No sé cómo explicarle que lo de la anemia no lo arreglamos con cuatro espinacas; que es una cuestión de que tengo una señora regla todos los meses que me desangra viva a lo Matanza de Texas. ¡Bienvenidas espinacas, anyway!

Ni me refiero a las piernas fibraDAS de tanto running y mis bracicos de abueleta con columpio (mi sobrina a las alas de murciélago de los brazos las llama “los columpios” por lo que se mueven. ¡Ya le hará menos gracia dentro de unos años!) que intento fibrar a base de hacer pesas con dos tetabricks de avena. Sí, pesas no tengo. (Nota para mí misma: Ir a Decathlon. Comprar pesas).

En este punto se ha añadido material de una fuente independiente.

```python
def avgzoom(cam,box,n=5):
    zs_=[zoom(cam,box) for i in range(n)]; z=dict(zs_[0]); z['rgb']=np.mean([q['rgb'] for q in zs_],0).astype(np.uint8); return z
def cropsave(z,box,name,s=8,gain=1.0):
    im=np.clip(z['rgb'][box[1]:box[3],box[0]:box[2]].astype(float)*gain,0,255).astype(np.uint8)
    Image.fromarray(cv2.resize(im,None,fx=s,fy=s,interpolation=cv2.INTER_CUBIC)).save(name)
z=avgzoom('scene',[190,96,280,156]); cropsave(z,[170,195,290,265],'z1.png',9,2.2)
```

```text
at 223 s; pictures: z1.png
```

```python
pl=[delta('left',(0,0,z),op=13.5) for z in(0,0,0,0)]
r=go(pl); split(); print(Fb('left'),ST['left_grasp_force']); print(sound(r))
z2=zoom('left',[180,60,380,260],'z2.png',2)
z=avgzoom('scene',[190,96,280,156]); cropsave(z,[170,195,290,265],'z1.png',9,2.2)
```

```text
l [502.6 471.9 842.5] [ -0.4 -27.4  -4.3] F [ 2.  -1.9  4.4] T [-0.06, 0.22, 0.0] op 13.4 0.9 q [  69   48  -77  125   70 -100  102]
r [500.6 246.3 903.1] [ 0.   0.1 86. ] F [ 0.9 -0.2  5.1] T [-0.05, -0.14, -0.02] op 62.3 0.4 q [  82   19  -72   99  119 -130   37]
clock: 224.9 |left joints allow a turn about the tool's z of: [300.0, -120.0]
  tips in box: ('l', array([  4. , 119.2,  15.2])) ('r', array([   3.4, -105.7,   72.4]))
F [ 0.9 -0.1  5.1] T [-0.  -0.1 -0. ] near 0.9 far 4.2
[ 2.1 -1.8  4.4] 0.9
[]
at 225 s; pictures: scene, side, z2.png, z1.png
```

Me refiero a que vino un señor de Yoigo el otro día a instalarme la fibra telefónica y el que casi se instala fue él. Miedo me daba pensar que había venido con cepillo de dientes. ¡Casi cuatro horas echó en mi casa!

Y por si os he creado alguna duda: No. No tengo uno de esas casas con ala norte y ala sur. Tengo un pisito corriente y moliente y por lo visto con dificultades pasa-cable en lo que a fibra se refiere. Estuve a un tris de ofrecerle que se quedara a cenar. ¡Que se hicieron las nueve de la noche y a la criatura se la veía hambrienta!

El drama de poner la fibra no es ni la cantidad de horas que un desconocido se te instala en casa ni la banda sonora que se produce “Tira del cable. Despacio. Tira. Vuelve a tirar. Para”. No. ¡Qué va! El verdadero drama fue vaciar todo el armario del comedor para poder moverlo.

Si es que nosotros cuando nos ‘ajuntamos’ compramos el mueble más grande que encontramos para el salón, total ¡como lo debíamos todo! Pues no iba a ir de unos miles de las antiguas pesetas sumadas al hipotecón de turno.

Vaciar el armario. Con todo su interior. Ese ajuar que me persigue sin fin. Esa cubertería de los domingos. ¿A mí? Que compro las ensaladas hechas de Mercadona y me las como con el tenedor de plástico que traen. ¡Esas mantelerías! ¿A mí? Pero si yo no uso mantel. Si hacemos todas las comidas en la cocina con su hule antimanchas. Y copas y más copas, toda una cristalería ¿para qué? Si yo con dos copas de vino y un vaso de cubata, ya hago.

Pues todo eso está ahora mismo en ristre en el cuarto de al lado del salón. Estoy pensando si vuelve a su guarida. O lo vendo. O lo doy. O lo regalo. Yo qué sé. Es que a mí esto del ajuar me suena a ‘dote’. Porque vaya, mi marido como ajuar trajo cuatro calzoncillos y seis calcetines. ¡y para de contar! Y yo tengo mantelerías para cubrir el Campo del Barça y toda la gradería.

Sea como fuere: que ya tengo fibra, estoy fibrada y como kiwis. Si esto no es una oda a la fibra ¿Qué lo es?

Ahora a disfrutarla. Mira… ¡que igual lo celebro estrenando alguna copa de la cristalería! ¿Lo he dicho en voz alta? Aysss. Que me parece a mí que el ajuar se queda.

Besos. Feliz semana. Por favor, que alguien más me diga que tiene ‘ajuar’ ochentero en casa!!!